Wie Studien zeigen, fällt die Immunantwort von Kindern auf Impfungen gegen Tetanus und Tuberkulose abhängig von ihrem Mikrobiom stärker oder schwächer aus. Ein weiteres Beispiel ist die Ansprechrate auf Influenza-Impfstoffe, die in der älteren Bevölkerung nur bis zu 20 Prozent betragen kann.

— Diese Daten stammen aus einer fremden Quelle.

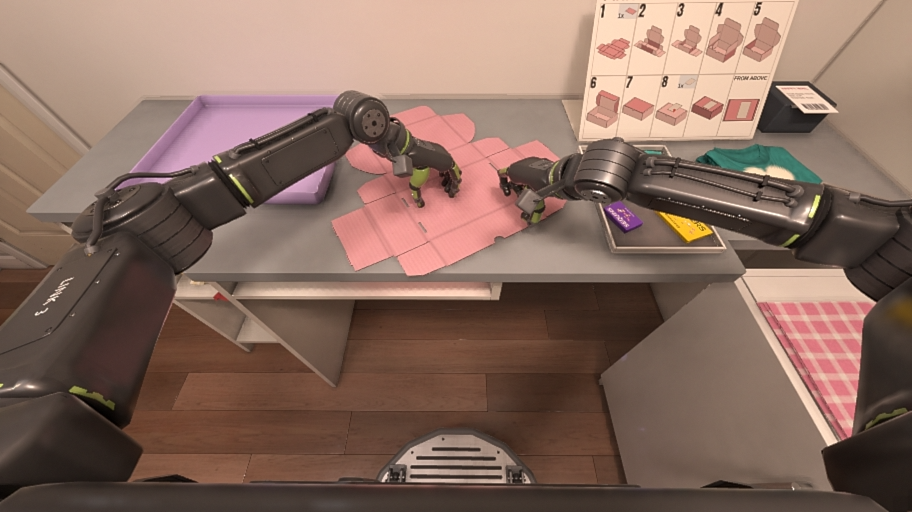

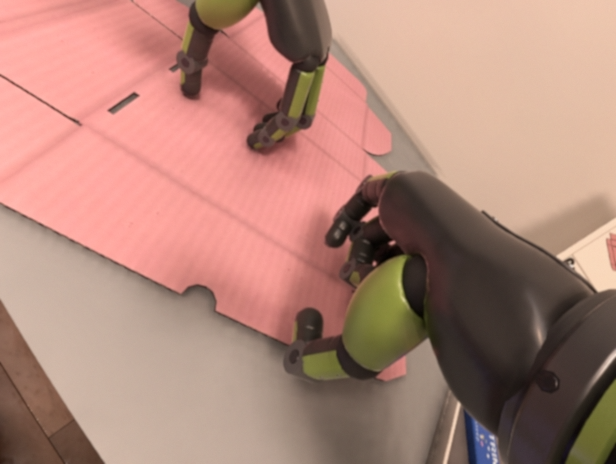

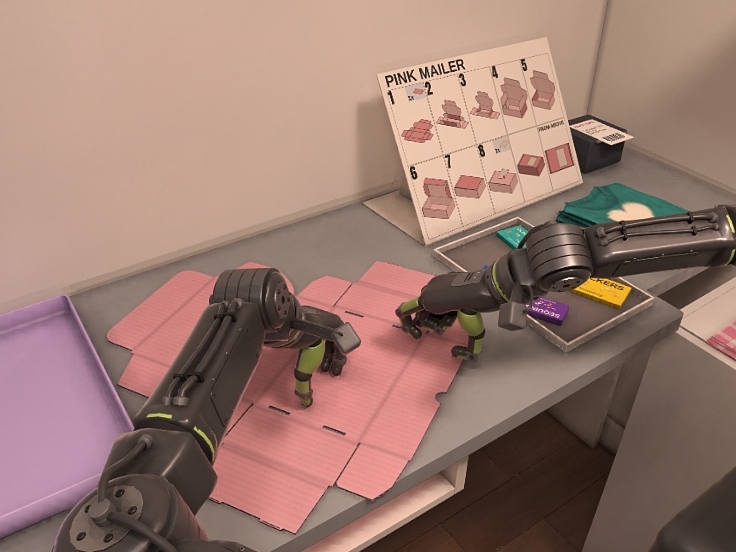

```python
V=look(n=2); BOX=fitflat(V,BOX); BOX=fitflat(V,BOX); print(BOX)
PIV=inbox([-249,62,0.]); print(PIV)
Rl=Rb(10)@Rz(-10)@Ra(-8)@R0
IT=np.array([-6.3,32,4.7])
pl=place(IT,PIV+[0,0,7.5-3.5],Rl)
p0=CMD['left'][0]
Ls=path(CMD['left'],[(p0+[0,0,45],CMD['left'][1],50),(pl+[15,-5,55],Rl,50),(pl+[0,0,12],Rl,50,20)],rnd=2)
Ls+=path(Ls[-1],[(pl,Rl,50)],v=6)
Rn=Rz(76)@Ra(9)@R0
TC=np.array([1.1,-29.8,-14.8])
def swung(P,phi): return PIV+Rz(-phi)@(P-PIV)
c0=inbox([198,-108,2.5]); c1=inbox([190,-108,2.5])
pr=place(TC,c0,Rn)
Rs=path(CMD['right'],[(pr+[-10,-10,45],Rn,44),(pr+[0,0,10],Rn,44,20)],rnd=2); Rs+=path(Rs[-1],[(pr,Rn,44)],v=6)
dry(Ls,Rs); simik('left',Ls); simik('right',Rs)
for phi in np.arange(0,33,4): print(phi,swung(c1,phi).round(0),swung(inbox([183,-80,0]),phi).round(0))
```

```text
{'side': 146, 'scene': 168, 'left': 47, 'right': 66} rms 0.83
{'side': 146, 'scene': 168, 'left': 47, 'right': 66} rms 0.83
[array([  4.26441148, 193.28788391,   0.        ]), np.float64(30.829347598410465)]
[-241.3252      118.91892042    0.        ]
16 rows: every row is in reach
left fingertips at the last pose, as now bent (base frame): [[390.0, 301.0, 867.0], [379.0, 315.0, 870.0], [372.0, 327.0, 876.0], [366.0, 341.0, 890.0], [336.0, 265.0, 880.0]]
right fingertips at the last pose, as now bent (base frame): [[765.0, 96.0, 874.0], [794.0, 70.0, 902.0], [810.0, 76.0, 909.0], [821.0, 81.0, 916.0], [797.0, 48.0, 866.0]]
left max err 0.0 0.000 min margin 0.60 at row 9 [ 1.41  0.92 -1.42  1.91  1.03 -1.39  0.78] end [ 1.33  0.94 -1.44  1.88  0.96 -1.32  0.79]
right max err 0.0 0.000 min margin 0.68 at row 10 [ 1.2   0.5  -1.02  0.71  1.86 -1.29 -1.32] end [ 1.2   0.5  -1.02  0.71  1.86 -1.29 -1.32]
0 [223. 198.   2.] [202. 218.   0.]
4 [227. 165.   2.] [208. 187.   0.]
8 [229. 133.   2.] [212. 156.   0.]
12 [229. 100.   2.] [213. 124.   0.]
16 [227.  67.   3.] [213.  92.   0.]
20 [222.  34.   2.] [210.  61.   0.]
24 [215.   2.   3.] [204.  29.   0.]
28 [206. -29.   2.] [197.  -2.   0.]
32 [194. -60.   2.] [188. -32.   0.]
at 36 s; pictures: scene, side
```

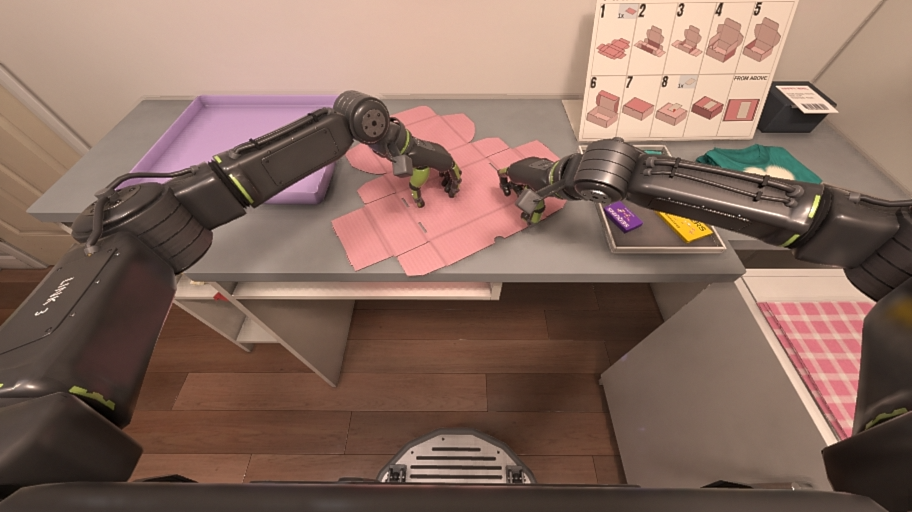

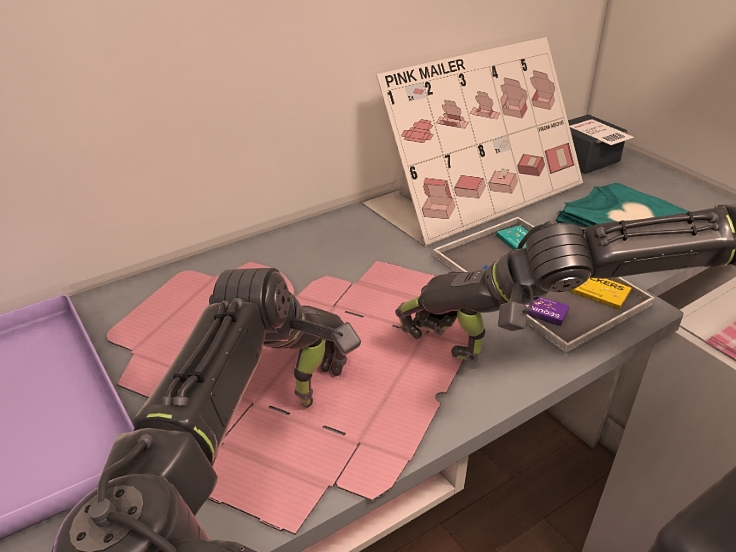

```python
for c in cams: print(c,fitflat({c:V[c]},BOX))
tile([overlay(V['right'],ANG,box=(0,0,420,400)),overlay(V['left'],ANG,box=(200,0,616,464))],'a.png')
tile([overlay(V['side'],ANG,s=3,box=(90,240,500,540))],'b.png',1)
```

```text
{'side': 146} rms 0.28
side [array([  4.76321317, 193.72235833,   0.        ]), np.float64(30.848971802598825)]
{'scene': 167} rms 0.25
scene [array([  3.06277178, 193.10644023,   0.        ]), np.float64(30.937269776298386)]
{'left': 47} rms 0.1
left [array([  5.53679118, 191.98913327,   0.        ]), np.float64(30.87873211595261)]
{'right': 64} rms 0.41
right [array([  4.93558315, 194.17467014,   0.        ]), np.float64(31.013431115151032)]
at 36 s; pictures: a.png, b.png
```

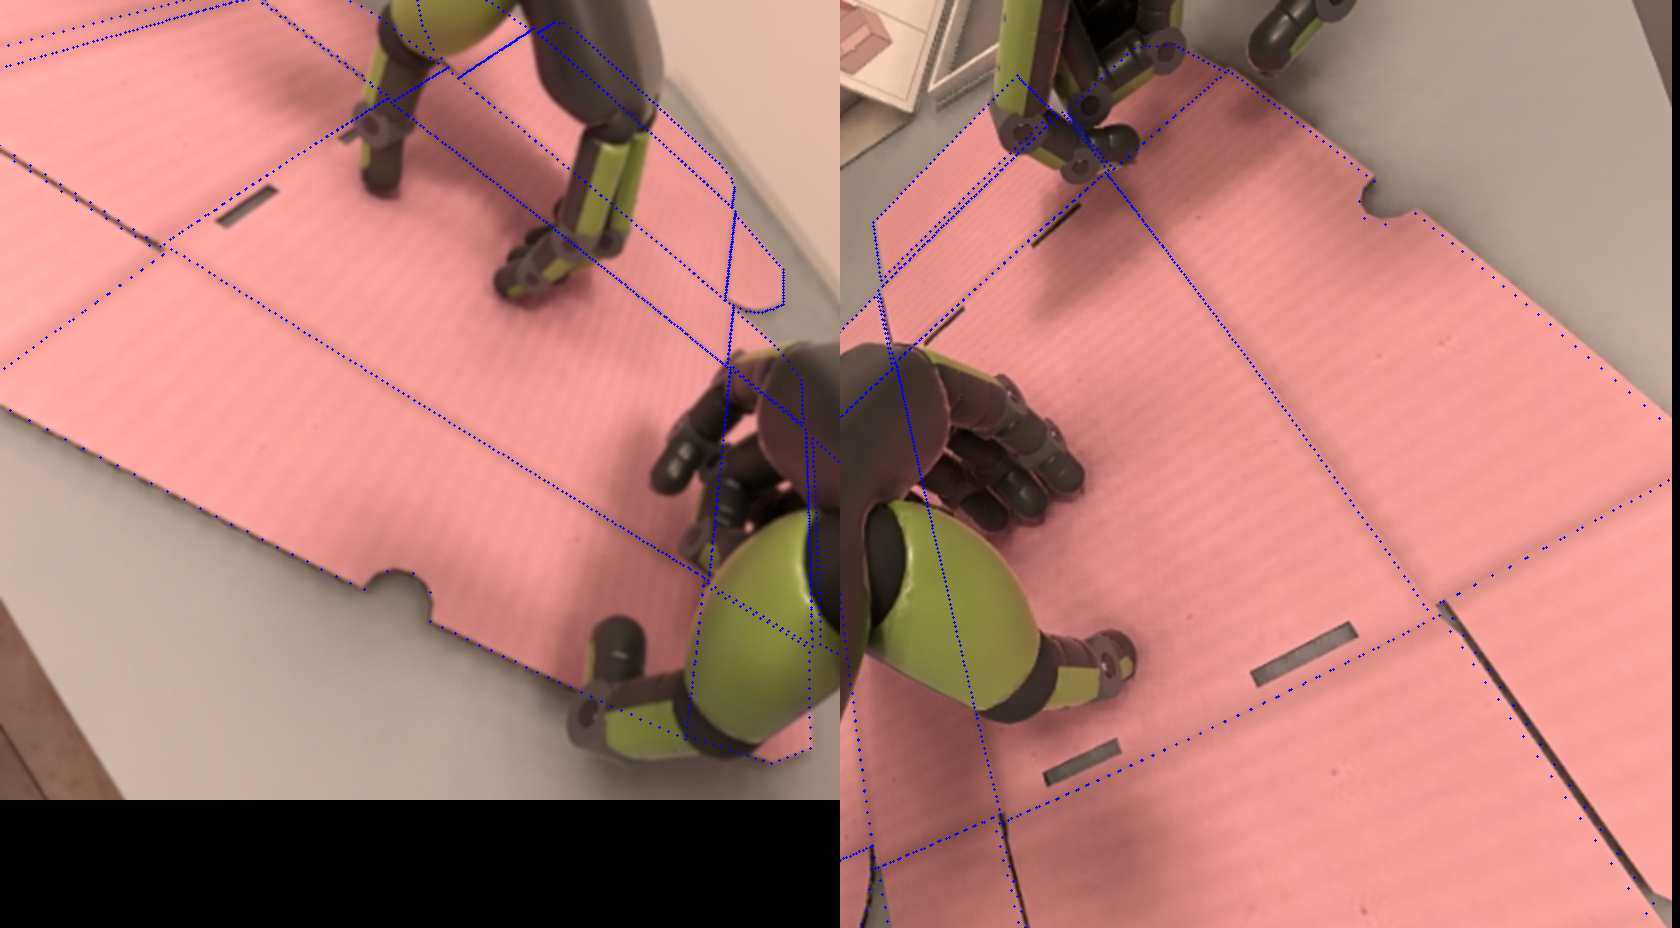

Grund hierfür ist vor allem die nachlassende Leistungsfähigkeit des Immunsystems, welches wiederum von der Mikrobiota beeinflusst wird.
Die Einnahme von Probiotika vor einer Impfung könnte – so die Hoffnung – die Impfantwort verbessern. Mausstudien zu Influenza- und Cholera-Impfungen zeigen, dass es einen positiven Zusammenhang zwischen der Einnahme von Probiotika und der systemischen Immunantwort geben könnte.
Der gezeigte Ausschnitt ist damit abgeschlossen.